1:18-mc-00497
S.D.N.Y.Dec 20, 2018Background
- Postalis, a Brazilian pension fund, seeks discovery under 28 U.S.C. § 1782 from parent company The Bank of New York Mellon (BNY Mellon) in S.D.N.Y. for use in six pending lawsuits in Brazil against three BNY Mellon subsidiaries (DTVM, Ativos, Patrimônio) alleging negligent fund administration and management.
- Postalis invested in multiple BNY Mellon‑administered funds (notably the Sovereign Fund) and alleges fraud/mismanagement discovered beginning in 2011; Brazilian regulators and prosecutors investigated and Postalis was later placed under intervention.
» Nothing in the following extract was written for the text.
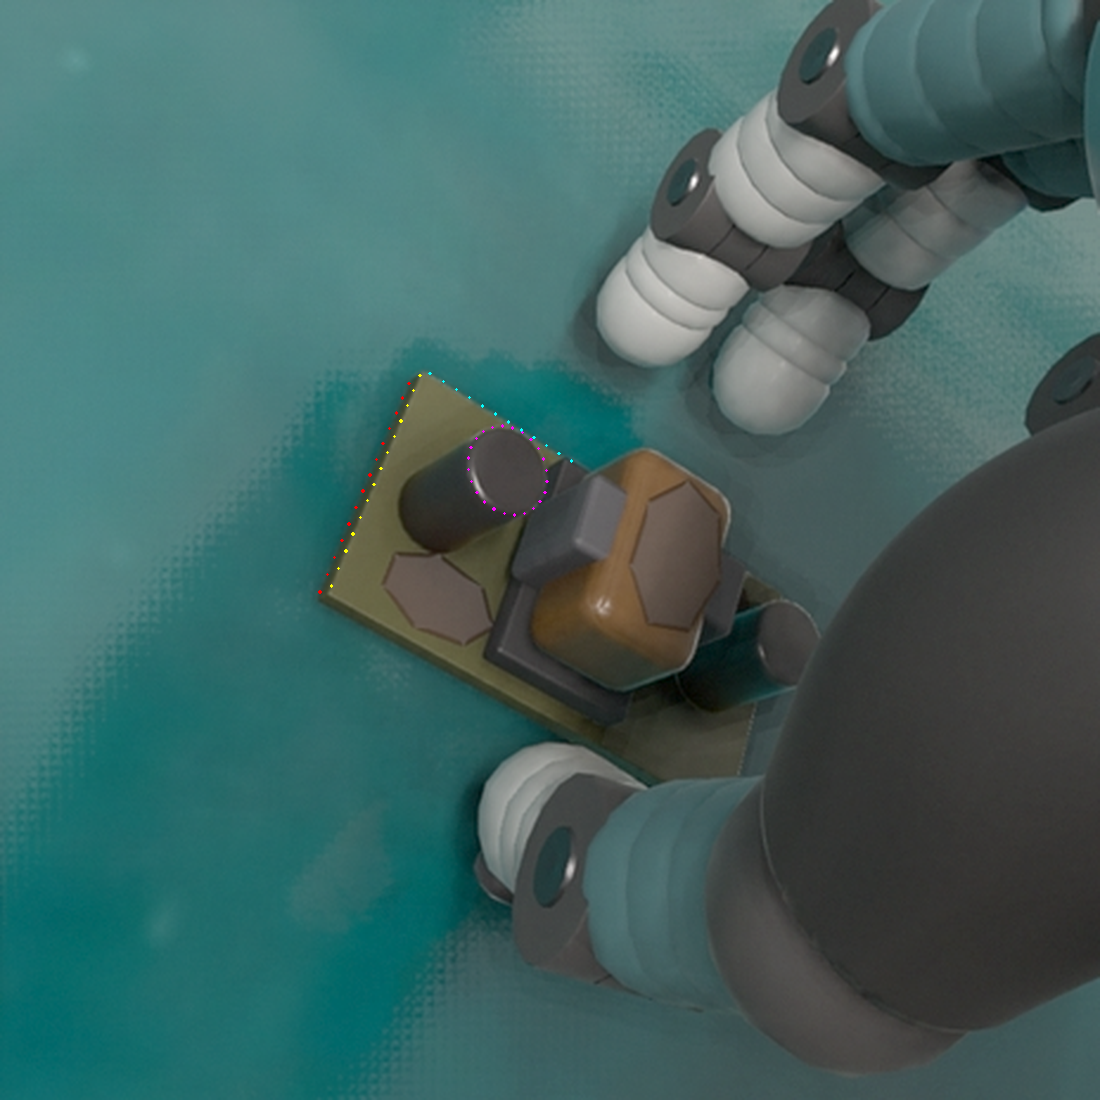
- BNY Mellon is headquartered in the Southern District of New York; it is not a party in the Brazilian suits and Postalis concedes it seeks documents about BNY Mellon’s knowledge and internal communications.
- Postalis publicly stated the § 1782 application would help it decide and prepare a potential U.S. lawsuit against BNY Mellon, i.e., the discovery could be used to plead a U.S. action.
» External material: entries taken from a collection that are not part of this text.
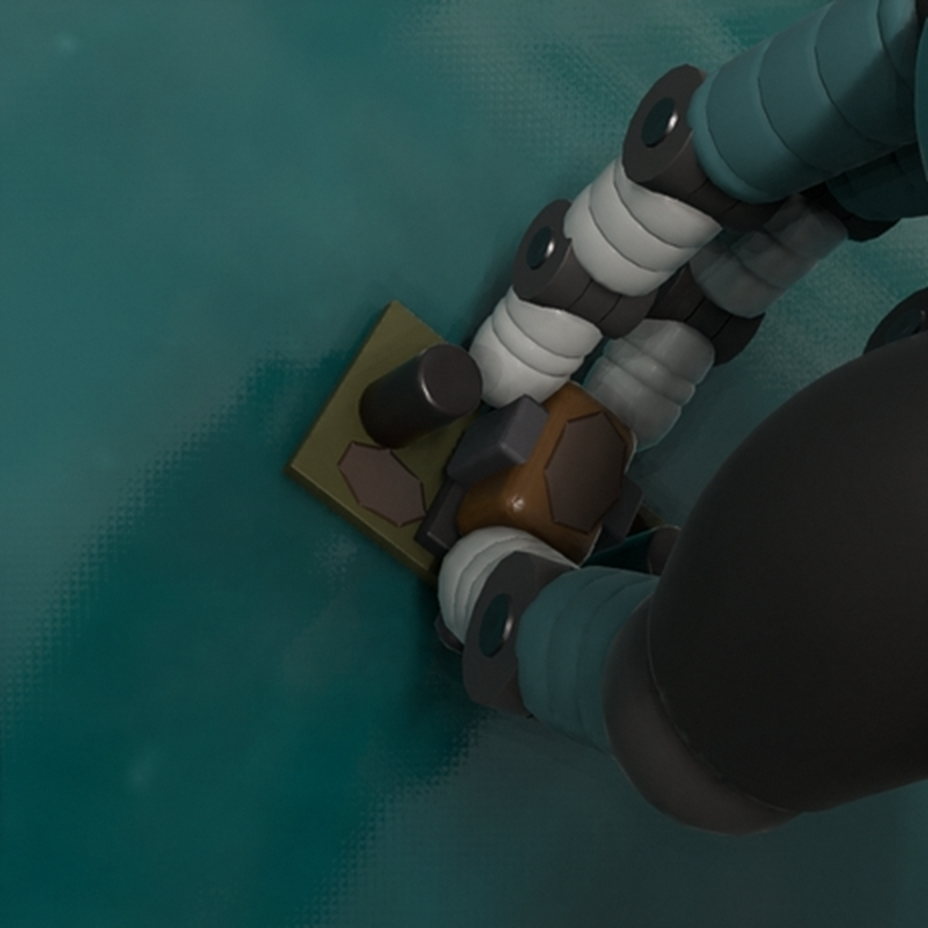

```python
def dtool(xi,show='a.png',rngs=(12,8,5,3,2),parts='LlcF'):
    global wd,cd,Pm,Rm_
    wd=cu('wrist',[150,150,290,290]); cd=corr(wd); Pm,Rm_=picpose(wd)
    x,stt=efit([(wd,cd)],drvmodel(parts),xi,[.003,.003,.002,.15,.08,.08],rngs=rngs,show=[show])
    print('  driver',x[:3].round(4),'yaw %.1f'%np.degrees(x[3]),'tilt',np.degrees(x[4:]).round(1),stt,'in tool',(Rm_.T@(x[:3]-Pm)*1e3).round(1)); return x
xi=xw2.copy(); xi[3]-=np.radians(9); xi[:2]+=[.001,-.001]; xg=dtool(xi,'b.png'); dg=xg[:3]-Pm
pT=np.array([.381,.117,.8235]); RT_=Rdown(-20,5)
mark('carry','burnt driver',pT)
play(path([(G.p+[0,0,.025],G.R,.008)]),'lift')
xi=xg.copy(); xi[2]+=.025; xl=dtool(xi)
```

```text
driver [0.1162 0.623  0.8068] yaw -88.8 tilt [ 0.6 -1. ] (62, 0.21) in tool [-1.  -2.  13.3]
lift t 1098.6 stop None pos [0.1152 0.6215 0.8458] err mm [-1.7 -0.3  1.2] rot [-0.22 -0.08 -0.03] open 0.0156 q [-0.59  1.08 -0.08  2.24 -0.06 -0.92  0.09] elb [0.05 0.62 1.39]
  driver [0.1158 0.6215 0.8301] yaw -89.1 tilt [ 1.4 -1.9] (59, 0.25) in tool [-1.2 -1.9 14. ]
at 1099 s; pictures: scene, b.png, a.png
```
- The subpoena sought broad document production (all documents 2005–2016 concerning the Brazil funds) and a Rule 30(b)(6) deposition of BNY Mellon; Postalis proposed a protective order to limit use to the Brazilian proceedings.
- District court denied the § 1782 application: found Postalis failed to carry its burden that the discovery was "for use" in the foreign proceedings, and the Intel discretionary factors weighed against relief (non‑party/parent status, attempt to circumvent U.S. pre‑litigation discovery rules, and overbroad/burdensome requests).
Issues
| Issue | Postalis' Argument | BNY Mellon’s Argument | Held |
|---|---|---|---|
| Whether § 1782 requirements satisfied (esp. discovery "for use" in foreign proceeding) | Evidence will aid Postalis in proving negligence/fiduciary breaches by subsidiaries in Brazilian suits | Postalis publicly said it seeks discovery to prepare a U.S. lawsuit; thus not genuinely "for use" in Brazil | Denied — Postalis did not show requested discovery was for use in foreign proceedings |
| Whether Intel discretionary factors favor § 1782 relief | Brazilian courts receptive; protective order can limit use to Brazil | Parent is non‑party; subsidiaries are parties and within Brazil’s reach; applicant seeks pre‑litigation discovery to sue in U.S. | Denied — factors weigh against relief (non‑party parent, attempt to circumvent rules, overbroad) |
| Whether request attempts to circumvent U.S. discovery rules (pre‑action fishing) | Protective order would prevent misuse; documents could still be relevant to Brazil | Public statements and scope indicate pre‑litigation fishing to build U.S. suit; Rule 27 does not authorize discovery to gather a claim | Denied — court found attempt to obtain pre‑litigation discovery and circumvent Federal Rules |
| Whether subpoena is unduly burdensome/overbroad | Will produce relevant communications, compliance reports, emails if ordered/narrowed | Subpoena seeks all documents about nine funds over a decade, regardless of relevance | Denied — subpoena is overbroad and not shown relevant/proportional to Brazilian claims |
Key Cases Cited
- Intel Corp. v. Advanced Micro Devices, Inc., 542 U.S. 241 (2004) (establishes § 1782 statutory framework and discretionary Intel factors)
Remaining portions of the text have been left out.